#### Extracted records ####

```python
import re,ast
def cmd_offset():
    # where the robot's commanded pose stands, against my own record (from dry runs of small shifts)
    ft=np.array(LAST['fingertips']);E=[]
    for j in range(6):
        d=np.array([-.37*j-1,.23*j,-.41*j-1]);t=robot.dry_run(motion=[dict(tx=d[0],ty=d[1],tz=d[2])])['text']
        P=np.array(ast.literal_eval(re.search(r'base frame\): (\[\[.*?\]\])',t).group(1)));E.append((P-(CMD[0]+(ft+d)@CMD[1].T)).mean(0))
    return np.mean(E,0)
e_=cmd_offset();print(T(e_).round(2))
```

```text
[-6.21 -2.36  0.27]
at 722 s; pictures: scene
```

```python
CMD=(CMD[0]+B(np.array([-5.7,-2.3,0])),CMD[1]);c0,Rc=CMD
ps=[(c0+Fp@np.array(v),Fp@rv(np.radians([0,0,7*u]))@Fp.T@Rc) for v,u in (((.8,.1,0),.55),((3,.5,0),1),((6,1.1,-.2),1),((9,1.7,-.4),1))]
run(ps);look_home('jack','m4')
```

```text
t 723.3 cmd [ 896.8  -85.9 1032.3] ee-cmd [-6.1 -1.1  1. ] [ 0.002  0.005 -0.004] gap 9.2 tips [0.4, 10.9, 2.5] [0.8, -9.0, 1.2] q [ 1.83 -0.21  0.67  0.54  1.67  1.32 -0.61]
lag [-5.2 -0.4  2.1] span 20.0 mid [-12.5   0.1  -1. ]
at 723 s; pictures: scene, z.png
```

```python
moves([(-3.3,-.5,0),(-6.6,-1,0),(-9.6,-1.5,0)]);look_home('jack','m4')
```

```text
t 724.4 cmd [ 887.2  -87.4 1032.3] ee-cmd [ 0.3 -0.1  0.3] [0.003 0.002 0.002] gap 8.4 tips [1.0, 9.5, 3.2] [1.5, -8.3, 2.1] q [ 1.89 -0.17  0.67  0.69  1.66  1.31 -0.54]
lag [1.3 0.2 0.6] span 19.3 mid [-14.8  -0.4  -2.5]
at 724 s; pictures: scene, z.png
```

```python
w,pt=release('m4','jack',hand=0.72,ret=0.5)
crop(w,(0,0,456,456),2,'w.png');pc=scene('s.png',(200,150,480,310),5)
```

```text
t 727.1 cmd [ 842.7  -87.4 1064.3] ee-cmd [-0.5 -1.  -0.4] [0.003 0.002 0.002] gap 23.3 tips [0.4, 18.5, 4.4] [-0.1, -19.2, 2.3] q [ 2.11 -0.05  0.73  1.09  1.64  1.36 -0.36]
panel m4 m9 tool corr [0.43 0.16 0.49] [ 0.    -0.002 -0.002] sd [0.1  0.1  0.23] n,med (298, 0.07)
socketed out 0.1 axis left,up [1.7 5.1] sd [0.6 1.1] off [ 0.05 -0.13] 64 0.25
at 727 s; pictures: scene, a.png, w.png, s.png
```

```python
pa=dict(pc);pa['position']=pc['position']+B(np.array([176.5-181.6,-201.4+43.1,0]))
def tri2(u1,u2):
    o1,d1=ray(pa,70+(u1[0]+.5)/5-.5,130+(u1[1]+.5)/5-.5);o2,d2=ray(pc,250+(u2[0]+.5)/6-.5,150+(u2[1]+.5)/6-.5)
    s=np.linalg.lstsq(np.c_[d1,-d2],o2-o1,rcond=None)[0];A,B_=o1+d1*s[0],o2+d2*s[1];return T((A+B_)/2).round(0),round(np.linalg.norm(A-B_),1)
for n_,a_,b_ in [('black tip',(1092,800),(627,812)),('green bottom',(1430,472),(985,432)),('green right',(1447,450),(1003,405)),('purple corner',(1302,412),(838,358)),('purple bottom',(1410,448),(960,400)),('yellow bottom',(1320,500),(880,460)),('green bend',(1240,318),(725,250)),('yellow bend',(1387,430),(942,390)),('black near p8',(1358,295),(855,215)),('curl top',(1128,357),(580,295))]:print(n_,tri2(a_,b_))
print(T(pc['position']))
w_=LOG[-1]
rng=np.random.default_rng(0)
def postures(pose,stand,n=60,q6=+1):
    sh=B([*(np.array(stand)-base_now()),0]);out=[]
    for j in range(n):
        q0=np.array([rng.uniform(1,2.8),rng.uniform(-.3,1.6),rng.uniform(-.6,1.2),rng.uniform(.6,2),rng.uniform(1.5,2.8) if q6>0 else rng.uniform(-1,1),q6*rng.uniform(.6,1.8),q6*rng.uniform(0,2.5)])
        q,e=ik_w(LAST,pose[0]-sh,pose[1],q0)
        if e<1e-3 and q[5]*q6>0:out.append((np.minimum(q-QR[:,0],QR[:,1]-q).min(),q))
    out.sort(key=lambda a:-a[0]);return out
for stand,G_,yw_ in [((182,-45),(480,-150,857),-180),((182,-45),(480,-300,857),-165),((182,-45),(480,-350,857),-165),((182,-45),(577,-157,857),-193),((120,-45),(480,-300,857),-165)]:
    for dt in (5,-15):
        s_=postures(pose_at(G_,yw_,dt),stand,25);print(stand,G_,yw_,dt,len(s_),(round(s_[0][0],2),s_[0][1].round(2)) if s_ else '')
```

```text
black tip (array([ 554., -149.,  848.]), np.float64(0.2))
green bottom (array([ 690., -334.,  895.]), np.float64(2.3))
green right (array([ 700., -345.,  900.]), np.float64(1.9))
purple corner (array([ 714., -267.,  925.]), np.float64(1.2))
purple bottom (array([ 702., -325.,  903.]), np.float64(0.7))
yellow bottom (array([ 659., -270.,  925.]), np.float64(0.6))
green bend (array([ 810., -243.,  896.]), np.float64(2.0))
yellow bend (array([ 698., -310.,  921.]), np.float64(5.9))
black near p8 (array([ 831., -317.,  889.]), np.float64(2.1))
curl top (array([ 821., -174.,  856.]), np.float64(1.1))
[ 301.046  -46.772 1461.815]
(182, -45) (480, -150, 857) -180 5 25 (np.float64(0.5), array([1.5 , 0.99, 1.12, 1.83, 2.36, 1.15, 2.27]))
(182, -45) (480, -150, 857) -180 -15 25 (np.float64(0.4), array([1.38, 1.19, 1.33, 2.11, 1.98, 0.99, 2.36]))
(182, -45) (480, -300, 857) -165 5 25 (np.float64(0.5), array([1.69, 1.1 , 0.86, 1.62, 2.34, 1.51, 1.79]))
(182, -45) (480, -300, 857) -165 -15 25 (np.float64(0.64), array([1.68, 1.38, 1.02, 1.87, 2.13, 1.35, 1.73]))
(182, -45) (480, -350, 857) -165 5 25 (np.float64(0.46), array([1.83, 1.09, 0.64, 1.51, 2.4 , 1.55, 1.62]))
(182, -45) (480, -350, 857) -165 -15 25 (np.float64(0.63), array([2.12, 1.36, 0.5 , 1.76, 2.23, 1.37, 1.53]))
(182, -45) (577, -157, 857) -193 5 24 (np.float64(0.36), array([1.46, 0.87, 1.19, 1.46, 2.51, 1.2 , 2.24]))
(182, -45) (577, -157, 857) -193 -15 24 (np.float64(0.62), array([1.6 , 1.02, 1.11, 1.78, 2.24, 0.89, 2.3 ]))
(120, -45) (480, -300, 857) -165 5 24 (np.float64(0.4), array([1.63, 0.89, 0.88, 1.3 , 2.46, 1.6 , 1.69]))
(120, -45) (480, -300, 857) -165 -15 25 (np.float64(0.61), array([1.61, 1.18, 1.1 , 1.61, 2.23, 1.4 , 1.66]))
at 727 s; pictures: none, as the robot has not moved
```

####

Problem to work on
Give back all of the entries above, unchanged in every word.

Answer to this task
```python
import re,ast
def cmd_offset():
    # where the robot's commanded pose stands, against my own record (from dry runs of small shifts)
    ft=np.array(LAST['fingertips']);E=[]
    for j in range(6):
        d=np.array([-.37*j-1,.23*j,-.41*j-1]);t=robot.dry_run(motion=[dict(tx=d[0],ty=d[1],tz=d[2])])['text']
        P=np.array(ast.literal_eval(re.search(r'base frame\): (\[\[.*?\]\])',t).group(1)));E.append((P-(CMD[0]+(ft+d)@CMD[1].T)).mean(0))
    return np.mean(E,0)
e_=cmd_offset();print(T(e_).round(2))
```

```text
[-6.21 -2.36  0.27]
at 722 s; pictures: scene
```

```python
CMD=(CMD[0]+B(np.array([-5.7,-2.3,0])),CMD[1]);c0,Rc=CMD
ps=[(c0+Fp@np.array(v),Fp@rv(np.radians([0,0,7*u]))@Fp.T@Rc) for v,u in (((.8,.1,0),.55),((3,.5,0),1),((6,1.1,-.2),1),((9,1.7,-.4),1))]
run(ps);look_home('jack','m4')
```

```text
t 723.3 cmd [ 896.8  -85.9 1032.3] ee-cmd [-6.1 -1.1  1. ] [ 0.002  0.005 -0.004] gap 9.2 tips [0.4, 10.9, 2.5] [0.8, -9.0, 1.2] q [ 1.83 -0.21  0.67  0.54  1.67  1.32 -0.61]
lag [-5.2 -0.4  2.1] span 20.0 mid [-12.5   0.1  -1. ]
at 723 s; pictures: scene, z.png
```

```python
moves([(-3.3,-.5,0),(-6.6,-1,0),(-9.6,-1.5,0)]);look_home('jack','m4')
```

```text
t 724.4 cmd [ 887.2  -87.4 1032.3] ee-cmd [ 0.3 -0.1  0.3] [0.003 0.002 0.002] gap 8.4 tips [1.0, 9.5, 3.2] [1.5, -8.3, 2.1] q [ 1.89 -0.17  0.67  0.69  1.66  1.31 -0.54]
lag [1.3 0.2 0.6] span 19.3 mid [-14.8  -0.4  -2.5]
at 724 s; pictures: scene, z.png
```

```python
w,pt=release('m4','jack',hand=0.72,ret=0.5)
crop(w,(0,0,456,456),2,'w.png');pc=scene('s.png',(200,150,480,310),5)
```

```text
t 727.1 cmd [ 842.7  -87.4 1064.3] ee-cmd [-0.5 -1.  -0.4] [0.003 0.002 0.002] gap 23.3 tips [0.4, 18.5, 4.4] [-0.1, -19.2, 2.3] q [ 2.11 -0.05  0.73  1.09  1.64  1.36 -0.36]
panel m4 m9 tool corr [0.43 0.16 0.49] [ 0.    -0.002 -0.002] sd [0.1  0.1  0.23] n,med (298, 0.07)
socketed out 0.1 axis left,up [1.7 5.1] sd [0.6 1.1] off [ 0.05 -0.13] 64 0.25
at 727 s; pictures: scene, a.png, w.png, s.png
```

```python
pa=dict(pc);pa['position']=pc['position']+B(np.array([176.5-181.6,-201.4+43.1,0]))
def tri2(u1,u2):
    o1,d1=ray(pa,70+(u1[0]+.5)/5-.5,130+(u1[1]+.5)/5-.5);o2,d2=ray(pc,250+(u2[0]+.5)/6-.5,150+(u2[1]+.5)/6-.5)
    s=np.linalg.lstsq(np.c_[d1,-d2],o2-o1,rcond=None)[0];A,B_=o1+d1*s[0],o2+d2*s[1];return T((A+B_)/2).round(0),round(np.linalg.norm(A-B_),1)
for n_,a_,b_ in [('black tip',(1092,800),(627,812)),('green bottom',(1430,472),(985,432)),('green right',(1447,450),(1003,405)),('purple corner',(1302,412),(838,358)),('purple bottom',(1410,448),(960,400)),('yellow bottom',(1320,500),(880,460)),('green bend',(1240,318),(725,250)),('yellow bend',(1387,430),(942,390)),('black near p8',(1358,295),(855,215)),('curl top',(1128,357),(580,295))]:print(n_,tri2(a_,b_))
print(T(pc['position']))
w_=LOG[-1]
rng=np.random.default_rng(0)
def postures(pose,stand,n=60,q6=+1):
    sh=B([*(np.array(stand)-base_now()),0]);out=[]
    for j in range(n):
        q0=np.array([rng.uniform(1,2.8),rng.uniform(-.3,1.6),rng.uniform(-.6,1.2),rng.uniform(.6,2),rng.uniform(1.5,2.8) if q6>0 else rng.uniform(-1,1),q6*rng.uniform(.6,1.8),q6*rng.uniform(0,2.5)])
        q,e=ik_w(LAST,pose[0]-sh,pose[1],q0)
        if e<1e-3 and q[5]*q6>0:out.append((np.minimum(q-QR[:,0],QR[:,1]-q).min(),q))
    out.sort(key=lambda a:-a[0]);return out
for stand,G_,yw_ in [((182,-45),(480,-150,857),-180),((182,-45),(480,-300,857),-165),((182,-45),(480,-350,857),-165),((182,-45),(577,-157,857),-193),((120,-45),(480,-300,857),-165)]:
    for dt in (5,-15):
        s_=postures(pose_at(G_,yw_,dt),stand,25);print(stand,G_,yw_,dt,len(s_),(round(s_[0][0],2),s_[0][1].round(2)) if s_ else '')
```

```text
black tip (array([ 554., -149.,  848.]), np.float64(0.2))
green bottom (array([ 690., -334.,  895.]), np.float64(2.3))
green right (array([ 700., -345.,  900.]), np.float64(1.9))
purple corner (array([ 714., -267.,  925.]), np.float64(1.2))
purple bottom (array([ 702., -325.,  903.]), np.float64(0.7))
yellow bottom (array([ 659., -270.,  925.]), np.float64(0.6))
green bend (array([ 810., -243.,  896.]), np.float64(2.0))
yellow bend (array([ 698., -310.,  921.]), np.float64(5.9))
black near p8 (array([ 831., -317.,  889.]), np.float64(2.1))
curl top (array([ 821., -174.,  856.]), np.float64(1.1))
[ 301.046  -46.772 1461.815]
(182, -45) (480, -150, 857) -180 5 25 (np.float64(0.5), array([1.5 , 0.99, 1.12, 1.83, 2.36, 1.15, 2.27]))
(182, -45) (480, -150, 857) -180 -15 25 (np.float64(0.4), array([1.38, 1.19, 1.33, 2.11, 1.98, 0.99, 2.36]))
(182, -45) (480, -300, 857) -165 5 25 (np.float64(0.5), array([1.69, 1.1 , 0.86, 1.62, 2.34, 1.51, 1.79]))
(182, -45) (480, -300, 857) -165 -15 25 (np.float64(0.64), array([1.68, 1.38, 1.02, 1.87, 2.13, 1.35, 1.73]))
(182, -45) (480, -350, 857) -165 5 25 (np.float64(0.46), array([1.83, 1.09, 0.64, 1.51, 2.4 , 1.55, 1.62]))
(182, -45) (480, -350, 857) -165 -15 25 (np.float64(0.63), array([2.12, 1.36, 0.5 , 1.76, 2.23, 1.37, 1.53]))
(182, -45) (577, -157, 857) -193 5 24 (np.float64(0.36), array([1.46, 0.87, 1.19, 1.46, 2.51, 1.2 , 2.24]))
(182, -45) (577, -157, 857) -193 -15 24 (np.float64(0.62), array([1.6 , 1.02, 1.11, 1.78, 2.24, 0.89, 2.3 ]))
(120, -45) (480, -300, 857) -165 5 24 (np.float64(0.4), array([1.63, 0.89, 0.88, 1.3 , 2.46, 1.6 , 1.69]))
(120, -45) (480, -300, 857) -165 -15 25 (np.float64(0.61), array([1.61, 1.18, 1.1 , 1.61, 2.23, 1.4 , 1.66]))
at 727 s; pictures: none, as the robot has not moved
```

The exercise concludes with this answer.